Артисты труппы

Артисты, занятые в спектаклях МХТ

Рисковал, но выиграл

Алексей Филиппов, Московские новости, 20.01.2006
Спектакль будет идти на малой сцене, поставил его известный провинциальный режиссер Владимир Петров. Своим появлением в афише МХТ имени Чехова повесть обязана тому, что Олег Табаков нежно любит прозу Распутина. Удивительно то, что этот — вполне альтруистический — выбор может оказаться и коммерчески успешным.

Владимир Петров режиссер очень достойный. Обстоятельный, вдумчивый, интеллигентный. Любящий глобальные проблемы и серьезный театр, умеющий дать красивую картинку (кроме него это в Москве не делает, пожалуй, никто). Но у него есть немаловажный недостаток: он бывает скучен. Благими намерениями мостят известно куда ведущие дороги: доверив Петрову трагический, плохо ложащийся на язык сцены текст, театр рисковал.

Жанр спектакля режиссер определил как «театральная повесть». Значит, во главу угла будет поставлена не интерпретация, не приращение смысла, а сам текст: театр попытается услышать автора. Содержание большой, без малого двухсотстраничной книги уложилось в два часа сценического времени, и спектакль неспешно плывет к финалу: темная сцена, помост, возвышающийся посреди него прозрачный куб, четыре актера. В советские времена историю дезертира Андрея, в конце 1944 года скрывающегося возле родной сибирской деревни, и его жены Настены, прятавшей мужа, забеременевшей от него и принявшей мученическую смерть, знали все интеллигентные люди, а новому, двадцати — тридцатилетнему зрителю она едва ли известна. Но Владимир Петров строит спектакль, не расшифровывая свои метафоры, — вот Настена протягивает по краю помоста длинное полотенце с золотистым караваем, приманивая затаившегося неподалеку, опознанного шестым чувством мужа. Смысл сцены понятен тому, кто помнит текст, непосвященному она напоминает магическое камлание: трепетное отношение к книге порой играет с режиссером злую шутку.

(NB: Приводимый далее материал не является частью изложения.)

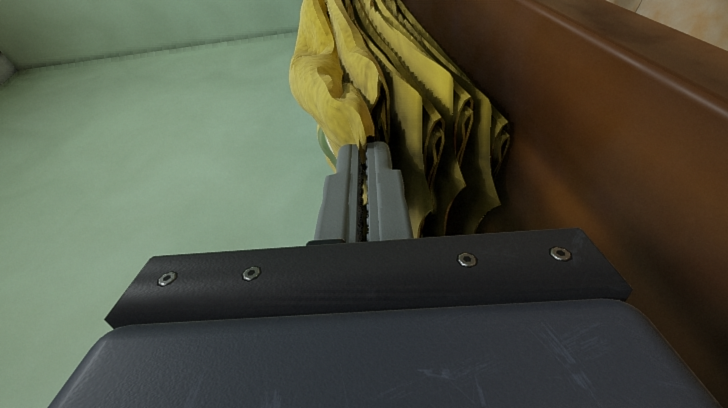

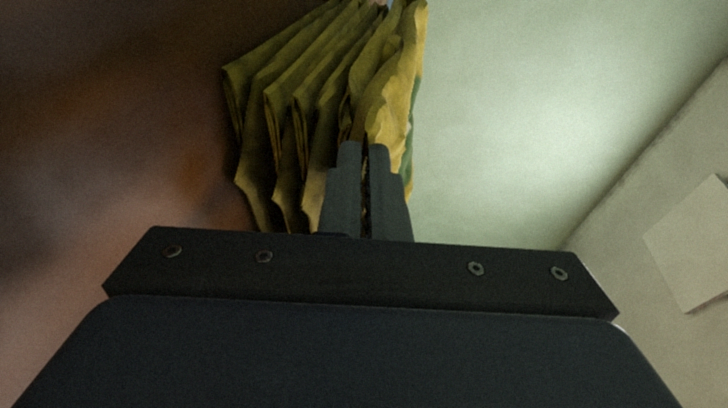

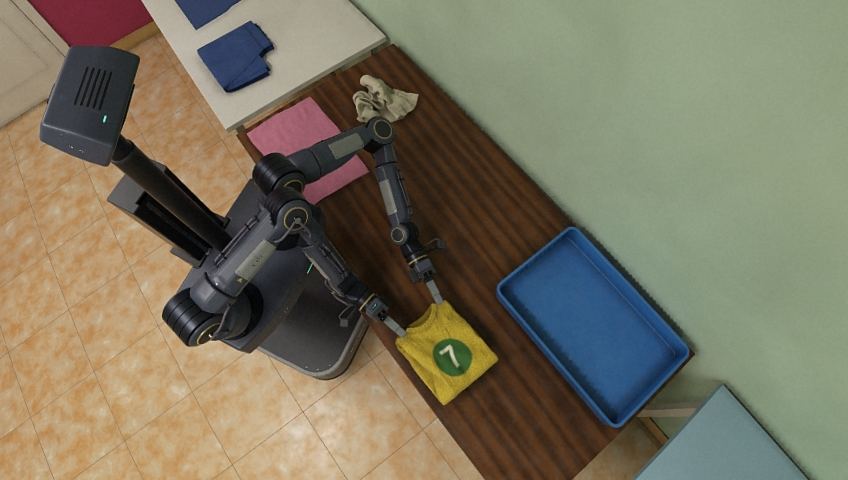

Распутинский текст образен, поэтичен, упруг. То, что в повести произносит автор, режиссер передал героям — и текст поплыл, стал казаться многословным. Иногда спектакль кажется затянутым, порой — скучноватым. И все же его появление сильно украсит нынешний московский сезон. Лично я стосковался по такому театру: неспешному, подчеркнуто не развлекающему, ведущему речь о том, что важно. А важны в спектакле, читающем распутинский текст в 2оо6 году, когда Отечественная война с ее проблематикой становится далеким от нас мифом, отношения Андрея и Настены, мужчины и женщины, верной жены, становящейся для загнанного мужа всем на свете.

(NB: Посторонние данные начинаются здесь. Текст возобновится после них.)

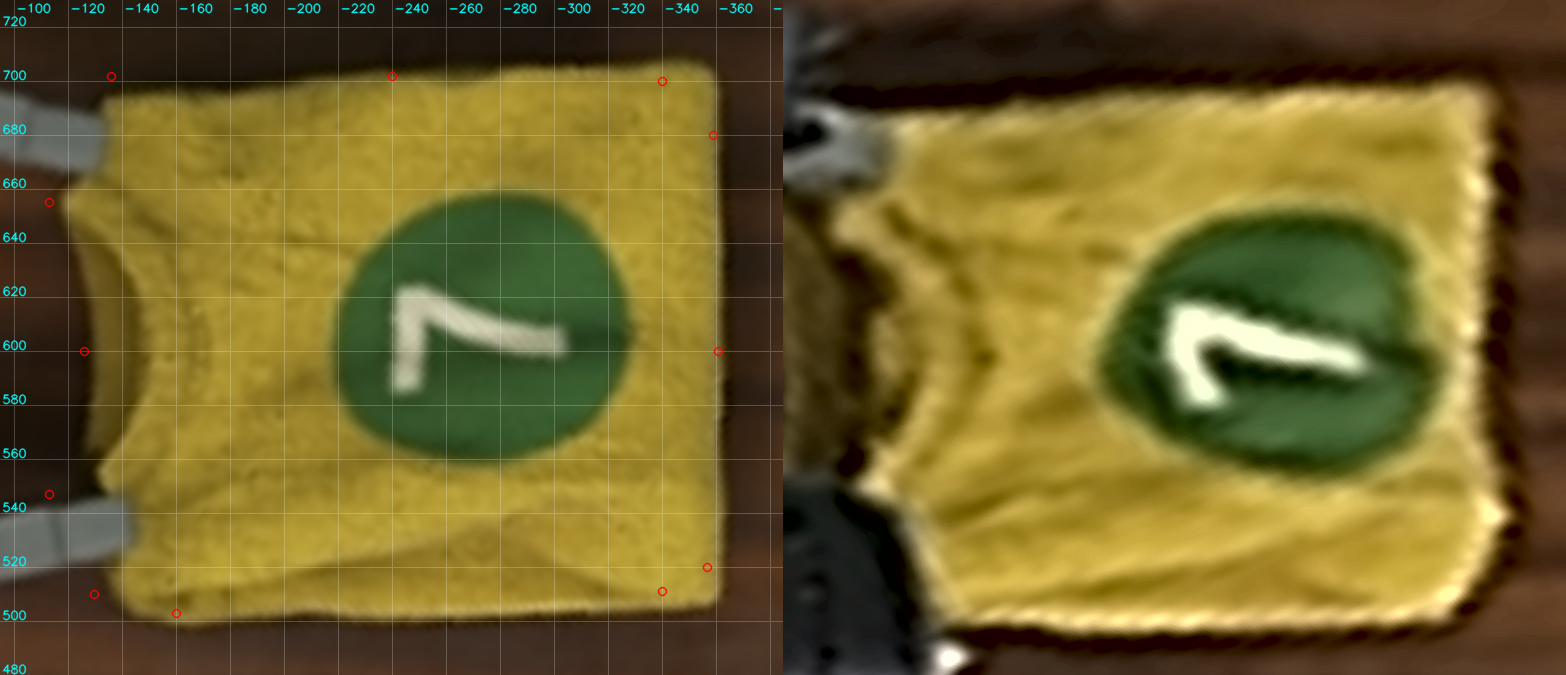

И не беда, что спектакль пропускает многие распутинские мотивы: Андрей, понемногу расчеловечиваясь, не становится подобным волку; не ясно, что его ждет судьба проклятого вечного странника. Постановка Владимира Петрова никоим образом не равна книге — но и неудачей ее назвать нельзя. Очень хороши актеры: неловкая, немного нелепая, некрасивая Настена Дарьи Мороз, Андрей Дмитрия Куличкова — хищное лицо, повадки загнанного зверя, Сергей Сосновский, играющий здесь четыре роли сразу, по-распутински, по-народному достоверны. В актерских типажах живет эпоха: это лица с фотографий сороковых годов, из военной хроники. А играют здесь обстоятельно, подробно, точно, в добротной реалистической манере — исполнительских открытий вроде бы и нет, но ансамбль хорош и ровен.

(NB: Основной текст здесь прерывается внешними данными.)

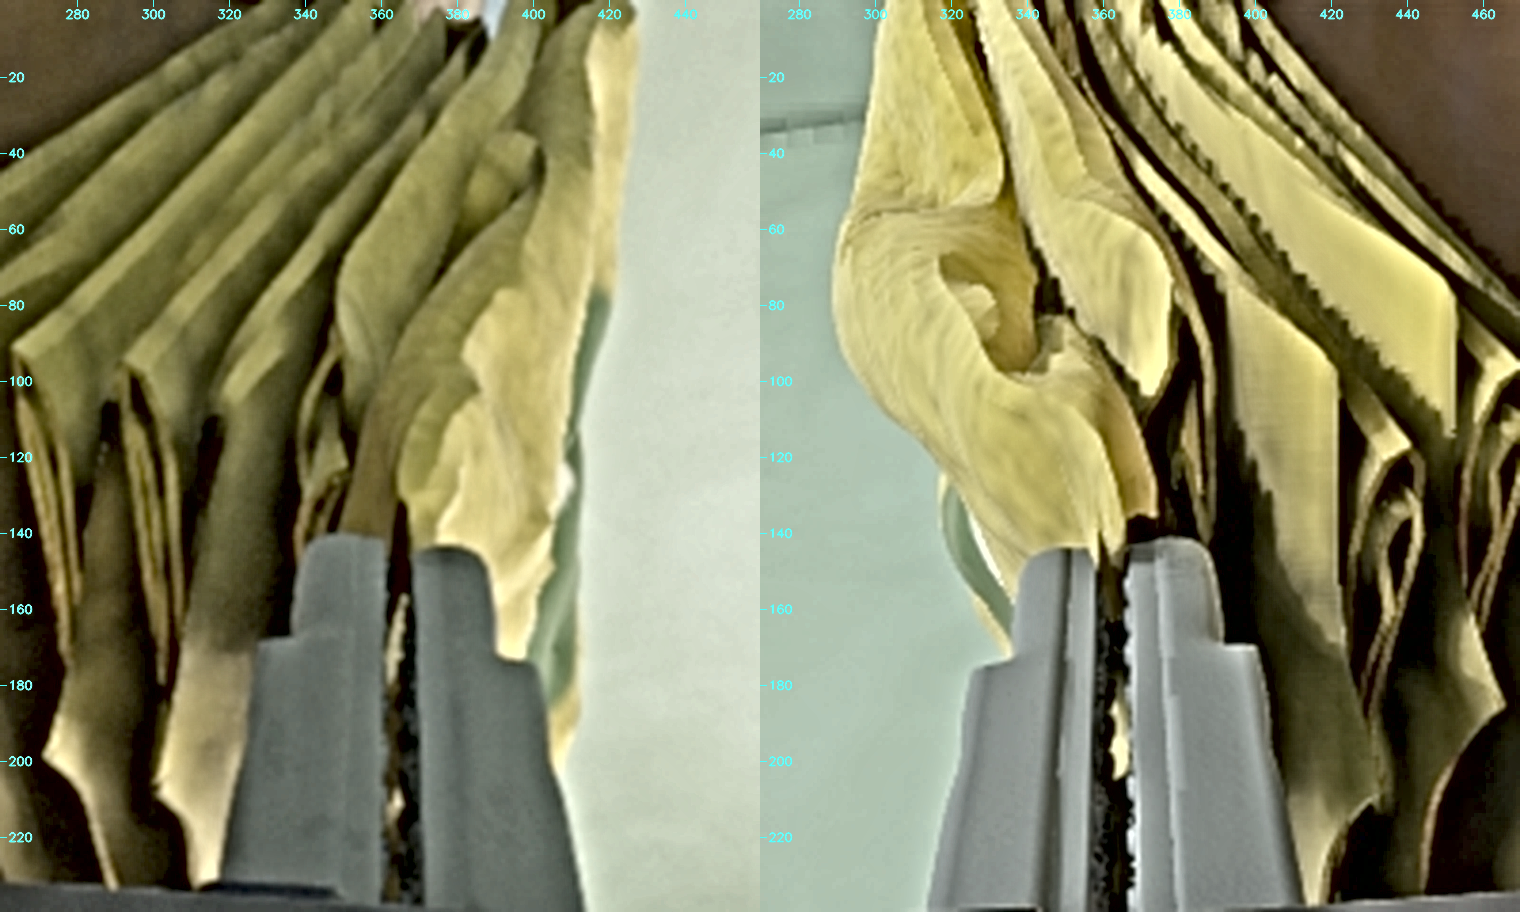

В спектакле есть замечательные моменты: те, кто его видел, надолго запомнят зимовье Андрея: трансформирующийся, затянутый морозными узорами стеклянный куб, и прячущий от людей, и разъединяющий жену и мужа. Удались и последние сцены, когда деревянный помост поднимается, словно река в половодье, а тонущую Настену захлестывает черное сукно задника. «Живи и помни» будут смотреть: публику перекормили коммерческим театром, она стосковалась по серьезным и в то же время понятным ей театральным работам. Таким, как эта негромкая и очень достойная постановка.